Thrombopoietin receptor agonists can be associated with venous thrombosis and the induction of marrow fibrosis [24]. Also, there have been concerns that due to the promotion of hematopoietic stem cells, it might also promote growth or survival of malignant cells. These have limited the widespread adoption of the thrombopoietin agonists in cancer patients receiving chemotherapy. Although Eltrombopag is more convenient due to its oral form, there is no study comparing it with Romiplostim. However, from our review, the trials studying romiplostim reported less thrombotic events and hepatotoxicity. There are multiple randomised phase 3 clinical trials currently in recruiting phase investigating the use of Romiplostim in the setting of chemotherapy-induced thrombocytopenia in NSCLC, ovarian cancer, breast cancer, (NCT03937154) and gastrointestinal cancer (NCT03362177) expected to complete by the end of 2022 or early 2023.

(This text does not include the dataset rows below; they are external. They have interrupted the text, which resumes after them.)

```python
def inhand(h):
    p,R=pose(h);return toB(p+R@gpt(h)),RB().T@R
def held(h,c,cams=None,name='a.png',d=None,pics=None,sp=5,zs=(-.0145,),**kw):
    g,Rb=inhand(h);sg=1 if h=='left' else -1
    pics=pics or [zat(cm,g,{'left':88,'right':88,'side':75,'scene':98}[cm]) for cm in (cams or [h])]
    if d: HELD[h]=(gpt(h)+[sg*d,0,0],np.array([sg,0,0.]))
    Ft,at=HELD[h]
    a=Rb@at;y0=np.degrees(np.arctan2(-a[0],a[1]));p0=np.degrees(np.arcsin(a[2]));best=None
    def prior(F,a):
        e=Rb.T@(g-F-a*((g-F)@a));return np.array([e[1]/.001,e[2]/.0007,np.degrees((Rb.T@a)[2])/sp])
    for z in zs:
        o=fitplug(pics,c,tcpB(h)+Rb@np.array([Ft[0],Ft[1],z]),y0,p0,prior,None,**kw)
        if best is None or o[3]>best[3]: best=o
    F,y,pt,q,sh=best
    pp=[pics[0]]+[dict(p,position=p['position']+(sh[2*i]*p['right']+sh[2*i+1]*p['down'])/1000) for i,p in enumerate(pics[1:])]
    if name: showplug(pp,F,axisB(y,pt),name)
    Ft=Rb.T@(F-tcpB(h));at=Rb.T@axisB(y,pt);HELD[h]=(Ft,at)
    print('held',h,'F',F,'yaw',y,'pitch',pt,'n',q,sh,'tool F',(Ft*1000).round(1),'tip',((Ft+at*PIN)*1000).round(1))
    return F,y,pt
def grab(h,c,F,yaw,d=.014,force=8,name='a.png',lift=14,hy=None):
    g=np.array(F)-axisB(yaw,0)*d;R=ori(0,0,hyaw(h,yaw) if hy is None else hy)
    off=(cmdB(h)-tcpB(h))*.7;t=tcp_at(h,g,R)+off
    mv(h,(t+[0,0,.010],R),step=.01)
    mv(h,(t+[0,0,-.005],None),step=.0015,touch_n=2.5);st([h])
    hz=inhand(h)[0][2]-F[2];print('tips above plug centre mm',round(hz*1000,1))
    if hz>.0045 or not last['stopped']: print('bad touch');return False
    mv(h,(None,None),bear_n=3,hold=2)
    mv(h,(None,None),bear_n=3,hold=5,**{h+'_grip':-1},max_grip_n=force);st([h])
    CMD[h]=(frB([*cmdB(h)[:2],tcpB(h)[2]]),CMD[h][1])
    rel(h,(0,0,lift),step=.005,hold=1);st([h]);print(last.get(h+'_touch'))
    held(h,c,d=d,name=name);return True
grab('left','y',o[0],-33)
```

While there have been multiple retrospective and smaller randomised studies looking at the use of thrombopoietin agonists in CIT, the role and indications for their use remains unclear. Thrombocytopenia is one of the commonest dose-limiting side effects with cytotoxic chemotherapy, including Temozolomide. This case report highlights one of the potential specific indications where thrombopoietin agonist can be of great help as rescue therapy in marked prolonged CIT. But the associated risk of the side effects, including hepatotoxicity and thromboembolic complications, should also be taken into account. Although multiple publications support the use of TPO agonists, the consideration of publication bias is also essential. Hence, more quality evidence is required to be able to estimate the benefits compared to the potential toxicities. However, as more clinical trials are underway, we should have more evidence in this area to guide our clinical practice in the near future.

• Temozolomide can cause marked prolonged haematological toxicity which can be very challenging to manage. • Eltrombopag provided a fast and sustained recovery from chemotherapy-induced thrombocytopenia • There was a delay in receiving eltrombopag as it is not listed on the PBS for this indication despite shared pay program from the drug company. • Literature review suggests some evidence for the use of thrombopoietin receptor agonists in patients with CIT but high-quality safety and efficacy data still lacking.